Une femme à poigne, sympa et travailleuse

Avec ses cheveux blonds mi-longs, Magdalena Andersson se définit comme une "femme sympa et travailleuse", qui aime décider. Politiquement, cette ancienne nageuse de haut niveau s'est bâtie une réputation de femme à poigne, solide, carrée et sûre de son fait, au ton direct qui déstabilise dans une Suède souvent policée, soulignent les experts. "Certains ont même dit qu'ils avaient peur d'elle, ce qui est assez drôle quand cela vient de professeurs d'économie ou de politilogues d'élite", avance Anders Lindberg, chef du service politique du quotidien Aftonbladet, proche des sociaux-démocrates. La télévision publique SVT a intitulé "le bulldozer" une récente émission à son sujet. 

Lina Axelsson Kihlblom
Lina Axelsson Kihlblom 
©Wikipedia

Une Angela Merkel scandinave ?

A Bruxelles, Magdalena Andersson porte la ligne suédoise faite de modération budgétaire jusqu'à former l'an dernier avec l'Autriche, les Pays-Bas et le Danemark le petit club des "frugaux" opposés à un trop grand plan de relance européen. Elle a aussi pris la présidence l'an dernier d'un comité consultatif au Fonds monétaire international (FMI). "Elle a une façon d'argumenter qui rappelle un peu Angela Merkel, ce qu'elle veut dire n'est pas toujours complètement clair, mais elle finit par l'emporter parce que personne d'autre ne sait répondre alors qu'elle maîtrise tous les détails", dépeint Anders Lindberg.

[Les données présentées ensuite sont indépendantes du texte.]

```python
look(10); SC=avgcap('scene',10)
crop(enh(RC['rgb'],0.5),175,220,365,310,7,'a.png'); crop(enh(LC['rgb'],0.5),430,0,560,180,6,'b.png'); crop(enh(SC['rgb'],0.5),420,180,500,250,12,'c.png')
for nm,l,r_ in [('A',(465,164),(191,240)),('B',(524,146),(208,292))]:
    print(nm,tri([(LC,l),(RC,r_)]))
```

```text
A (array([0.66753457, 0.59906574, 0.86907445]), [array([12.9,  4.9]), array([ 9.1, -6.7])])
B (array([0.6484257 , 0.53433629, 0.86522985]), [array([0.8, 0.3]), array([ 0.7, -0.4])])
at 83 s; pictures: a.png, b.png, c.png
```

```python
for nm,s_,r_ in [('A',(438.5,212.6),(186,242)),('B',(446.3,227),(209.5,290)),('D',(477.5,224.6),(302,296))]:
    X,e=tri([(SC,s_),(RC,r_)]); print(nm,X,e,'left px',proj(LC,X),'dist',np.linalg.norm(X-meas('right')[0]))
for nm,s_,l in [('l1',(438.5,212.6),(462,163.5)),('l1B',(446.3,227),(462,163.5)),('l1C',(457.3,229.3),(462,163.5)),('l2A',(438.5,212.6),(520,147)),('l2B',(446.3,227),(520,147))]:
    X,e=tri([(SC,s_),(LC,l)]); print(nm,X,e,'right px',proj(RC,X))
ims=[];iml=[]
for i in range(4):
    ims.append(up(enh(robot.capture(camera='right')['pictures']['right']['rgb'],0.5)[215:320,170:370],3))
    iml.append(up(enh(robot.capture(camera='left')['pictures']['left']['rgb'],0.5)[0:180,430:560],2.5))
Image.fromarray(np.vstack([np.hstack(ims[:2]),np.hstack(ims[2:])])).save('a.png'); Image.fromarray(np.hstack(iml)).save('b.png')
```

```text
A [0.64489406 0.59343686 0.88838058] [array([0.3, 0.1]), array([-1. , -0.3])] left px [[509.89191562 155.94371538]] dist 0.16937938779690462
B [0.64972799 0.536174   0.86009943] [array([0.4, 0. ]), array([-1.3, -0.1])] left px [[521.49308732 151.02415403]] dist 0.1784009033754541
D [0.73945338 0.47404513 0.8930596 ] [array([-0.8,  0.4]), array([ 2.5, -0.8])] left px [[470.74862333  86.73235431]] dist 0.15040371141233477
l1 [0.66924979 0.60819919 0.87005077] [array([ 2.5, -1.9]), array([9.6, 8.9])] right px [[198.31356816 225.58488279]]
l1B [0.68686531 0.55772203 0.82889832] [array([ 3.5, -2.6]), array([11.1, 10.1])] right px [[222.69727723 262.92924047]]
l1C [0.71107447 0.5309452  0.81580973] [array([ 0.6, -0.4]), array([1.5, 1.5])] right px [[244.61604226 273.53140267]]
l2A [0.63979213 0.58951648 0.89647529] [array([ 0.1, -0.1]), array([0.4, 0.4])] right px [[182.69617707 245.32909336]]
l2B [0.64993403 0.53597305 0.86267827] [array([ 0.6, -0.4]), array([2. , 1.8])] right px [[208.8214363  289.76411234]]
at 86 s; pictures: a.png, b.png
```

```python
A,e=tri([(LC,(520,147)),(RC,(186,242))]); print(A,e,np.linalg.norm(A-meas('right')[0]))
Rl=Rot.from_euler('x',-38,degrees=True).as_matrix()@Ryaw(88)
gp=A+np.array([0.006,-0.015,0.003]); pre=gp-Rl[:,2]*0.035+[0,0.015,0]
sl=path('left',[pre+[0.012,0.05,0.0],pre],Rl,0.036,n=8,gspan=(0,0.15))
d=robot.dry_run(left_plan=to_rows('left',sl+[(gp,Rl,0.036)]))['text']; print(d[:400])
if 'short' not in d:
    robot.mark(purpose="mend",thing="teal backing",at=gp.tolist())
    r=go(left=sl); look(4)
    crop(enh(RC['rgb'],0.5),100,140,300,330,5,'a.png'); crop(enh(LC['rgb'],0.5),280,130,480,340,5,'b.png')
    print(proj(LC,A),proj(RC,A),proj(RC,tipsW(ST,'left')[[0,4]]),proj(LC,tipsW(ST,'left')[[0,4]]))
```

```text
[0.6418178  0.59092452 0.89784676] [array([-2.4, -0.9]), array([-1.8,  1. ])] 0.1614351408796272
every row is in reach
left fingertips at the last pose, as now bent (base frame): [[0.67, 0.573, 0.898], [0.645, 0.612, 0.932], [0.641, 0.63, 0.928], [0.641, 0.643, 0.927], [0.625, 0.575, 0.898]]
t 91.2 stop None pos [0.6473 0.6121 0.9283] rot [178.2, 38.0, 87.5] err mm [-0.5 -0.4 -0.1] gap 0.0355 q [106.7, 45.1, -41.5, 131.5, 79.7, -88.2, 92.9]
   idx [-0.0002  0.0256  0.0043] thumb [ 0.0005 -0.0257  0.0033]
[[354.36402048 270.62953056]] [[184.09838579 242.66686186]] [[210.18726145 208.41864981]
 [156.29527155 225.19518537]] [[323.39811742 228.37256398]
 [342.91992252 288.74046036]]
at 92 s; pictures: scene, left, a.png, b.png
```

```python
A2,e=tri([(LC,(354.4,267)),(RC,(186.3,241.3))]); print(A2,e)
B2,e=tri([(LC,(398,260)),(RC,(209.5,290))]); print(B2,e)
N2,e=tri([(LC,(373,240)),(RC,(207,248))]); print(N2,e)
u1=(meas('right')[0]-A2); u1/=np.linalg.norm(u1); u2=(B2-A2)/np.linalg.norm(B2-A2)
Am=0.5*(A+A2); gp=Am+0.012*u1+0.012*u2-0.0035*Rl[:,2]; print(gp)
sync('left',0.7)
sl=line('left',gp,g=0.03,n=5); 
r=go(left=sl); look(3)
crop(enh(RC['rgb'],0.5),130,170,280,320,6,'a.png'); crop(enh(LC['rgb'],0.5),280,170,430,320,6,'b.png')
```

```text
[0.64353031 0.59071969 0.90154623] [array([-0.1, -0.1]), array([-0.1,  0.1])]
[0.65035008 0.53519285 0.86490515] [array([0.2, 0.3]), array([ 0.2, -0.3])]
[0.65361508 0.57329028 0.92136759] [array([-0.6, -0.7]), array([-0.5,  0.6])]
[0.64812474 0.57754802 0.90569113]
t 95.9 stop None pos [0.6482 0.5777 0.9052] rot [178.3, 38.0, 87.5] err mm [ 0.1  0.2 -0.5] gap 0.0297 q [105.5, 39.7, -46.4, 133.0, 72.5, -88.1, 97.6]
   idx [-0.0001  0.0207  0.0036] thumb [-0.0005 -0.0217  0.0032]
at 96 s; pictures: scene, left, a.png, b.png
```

Sous son style assez BCBG, cette quinquagénaire, mariée à un professeur de "Handels" et mère de deux enfants, réserve pourtant quelques surprises. A l'image de sa chanson préférée, B.Y.O.B, du groupe de heavy metal System of a Down. A elle, désormais, d'imposer sa marque, ce qui, selon les analystes, sera son premier défi.